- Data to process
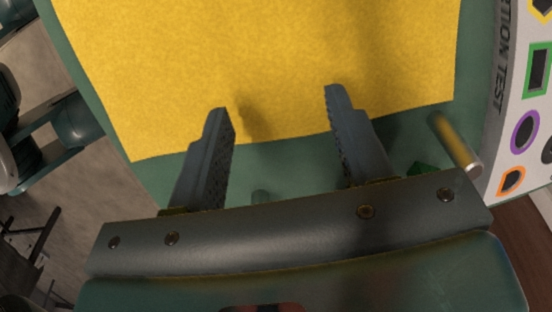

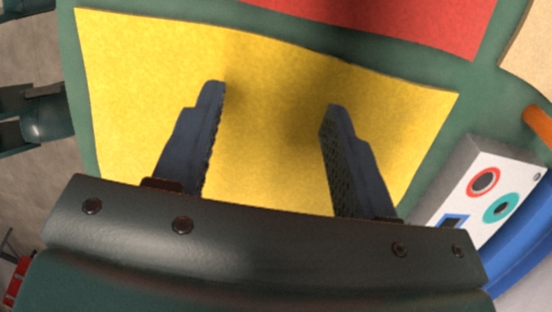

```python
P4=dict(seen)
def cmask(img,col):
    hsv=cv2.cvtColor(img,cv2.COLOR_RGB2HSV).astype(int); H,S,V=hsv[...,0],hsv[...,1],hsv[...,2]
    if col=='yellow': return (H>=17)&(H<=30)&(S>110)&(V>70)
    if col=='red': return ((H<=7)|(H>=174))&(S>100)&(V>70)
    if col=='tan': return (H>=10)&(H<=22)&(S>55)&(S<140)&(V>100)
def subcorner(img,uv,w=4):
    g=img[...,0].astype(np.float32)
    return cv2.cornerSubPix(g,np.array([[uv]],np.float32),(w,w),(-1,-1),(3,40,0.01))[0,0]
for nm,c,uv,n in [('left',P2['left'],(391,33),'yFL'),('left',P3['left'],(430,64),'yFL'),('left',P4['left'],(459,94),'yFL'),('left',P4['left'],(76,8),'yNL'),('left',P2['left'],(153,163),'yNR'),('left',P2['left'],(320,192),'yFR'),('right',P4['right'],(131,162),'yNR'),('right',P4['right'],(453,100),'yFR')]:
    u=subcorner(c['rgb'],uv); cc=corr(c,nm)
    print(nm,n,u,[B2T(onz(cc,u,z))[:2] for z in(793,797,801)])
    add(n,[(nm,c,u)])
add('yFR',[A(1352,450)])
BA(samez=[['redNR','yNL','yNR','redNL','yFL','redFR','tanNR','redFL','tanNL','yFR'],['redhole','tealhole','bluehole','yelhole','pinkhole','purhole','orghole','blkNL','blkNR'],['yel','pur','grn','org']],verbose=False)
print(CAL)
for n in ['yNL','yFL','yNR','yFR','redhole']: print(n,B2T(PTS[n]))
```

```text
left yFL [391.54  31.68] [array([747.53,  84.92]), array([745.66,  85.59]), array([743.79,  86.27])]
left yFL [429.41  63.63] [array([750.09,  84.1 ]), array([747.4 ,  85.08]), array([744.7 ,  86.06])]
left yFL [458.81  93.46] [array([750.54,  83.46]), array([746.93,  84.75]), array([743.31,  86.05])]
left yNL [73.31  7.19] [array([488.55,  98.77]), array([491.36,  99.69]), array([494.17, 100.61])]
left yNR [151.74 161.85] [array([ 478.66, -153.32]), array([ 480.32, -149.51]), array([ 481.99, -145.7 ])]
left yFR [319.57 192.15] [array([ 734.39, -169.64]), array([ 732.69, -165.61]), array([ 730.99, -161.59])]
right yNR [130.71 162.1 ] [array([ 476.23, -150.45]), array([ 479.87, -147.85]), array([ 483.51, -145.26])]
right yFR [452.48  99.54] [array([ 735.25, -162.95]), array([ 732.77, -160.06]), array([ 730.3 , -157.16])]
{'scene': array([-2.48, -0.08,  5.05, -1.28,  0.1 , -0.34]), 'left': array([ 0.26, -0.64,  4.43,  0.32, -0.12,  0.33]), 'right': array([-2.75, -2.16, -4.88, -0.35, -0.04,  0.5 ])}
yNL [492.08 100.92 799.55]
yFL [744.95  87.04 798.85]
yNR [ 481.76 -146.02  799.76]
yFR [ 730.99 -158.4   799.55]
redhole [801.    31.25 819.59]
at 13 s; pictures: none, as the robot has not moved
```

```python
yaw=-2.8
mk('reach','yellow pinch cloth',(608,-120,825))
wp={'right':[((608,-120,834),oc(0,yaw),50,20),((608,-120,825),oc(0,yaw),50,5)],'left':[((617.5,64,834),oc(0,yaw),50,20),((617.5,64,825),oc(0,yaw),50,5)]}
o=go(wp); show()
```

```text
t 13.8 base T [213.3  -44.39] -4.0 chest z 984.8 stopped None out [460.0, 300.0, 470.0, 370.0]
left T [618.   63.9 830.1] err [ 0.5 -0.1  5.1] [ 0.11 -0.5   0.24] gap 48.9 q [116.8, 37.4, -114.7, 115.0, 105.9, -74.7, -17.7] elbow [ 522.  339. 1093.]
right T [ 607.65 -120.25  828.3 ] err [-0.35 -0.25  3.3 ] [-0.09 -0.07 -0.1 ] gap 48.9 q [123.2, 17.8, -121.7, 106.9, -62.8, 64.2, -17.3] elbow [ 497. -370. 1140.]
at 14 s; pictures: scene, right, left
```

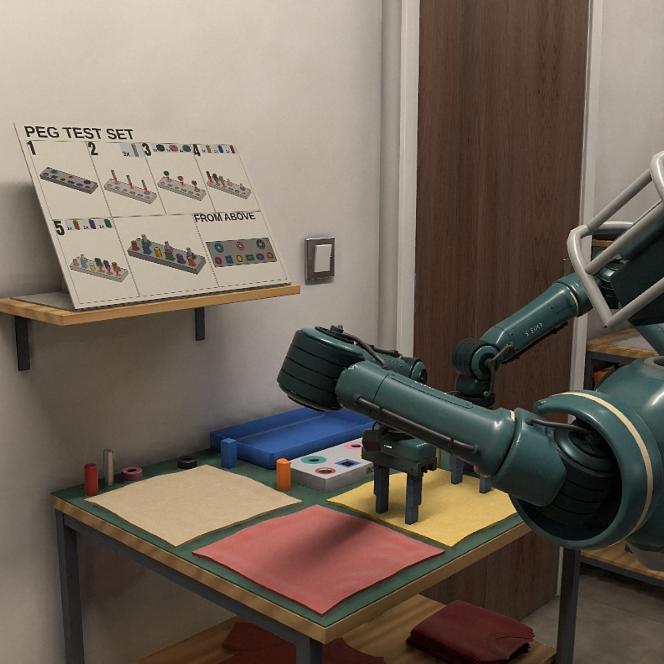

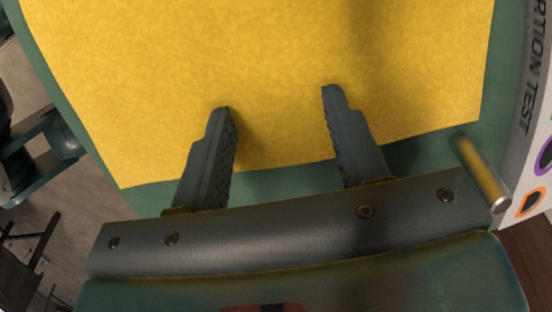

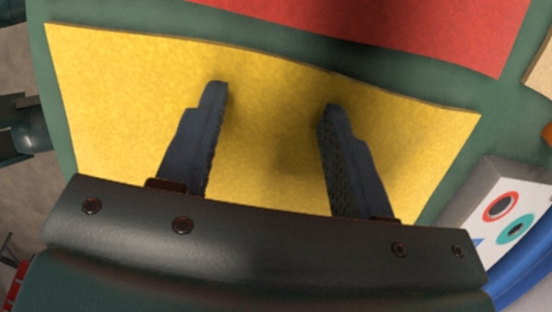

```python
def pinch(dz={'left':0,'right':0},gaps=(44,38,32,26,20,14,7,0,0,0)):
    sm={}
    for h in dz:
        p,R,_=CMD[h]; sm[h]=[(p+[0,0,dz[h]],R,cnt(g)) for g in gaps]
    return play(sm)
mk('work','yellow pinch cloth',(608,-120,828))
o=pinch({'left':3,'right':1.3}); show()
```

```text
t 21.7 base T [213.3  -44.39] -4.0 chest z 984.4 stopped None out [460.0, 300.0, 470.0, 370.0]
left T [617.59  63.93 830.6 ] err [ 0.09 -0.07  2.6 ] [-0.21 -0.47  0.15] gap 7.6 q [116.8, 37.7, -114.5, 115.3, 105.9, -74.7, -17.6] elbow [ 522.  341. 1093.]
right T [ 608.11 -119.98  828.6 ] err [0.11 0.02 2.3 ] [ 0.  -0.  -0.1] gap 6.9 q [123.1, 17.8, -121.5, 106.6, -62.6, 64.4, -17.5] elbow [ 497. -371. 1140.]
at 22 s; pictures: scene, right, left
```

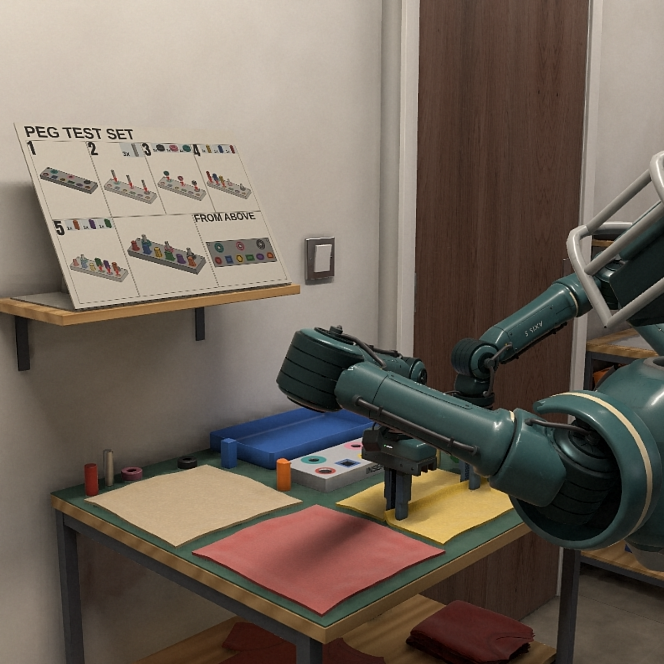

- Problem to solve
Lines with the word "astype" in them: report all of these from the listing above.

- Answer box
    hsv=cv2.cvtColor(img,cv2.COLOR_RGB2HSV).astype(int); H,S,V=hsv[...,0],hsv[...,1],hsv[...,2]
    g=img[...,0].astype(np.float32)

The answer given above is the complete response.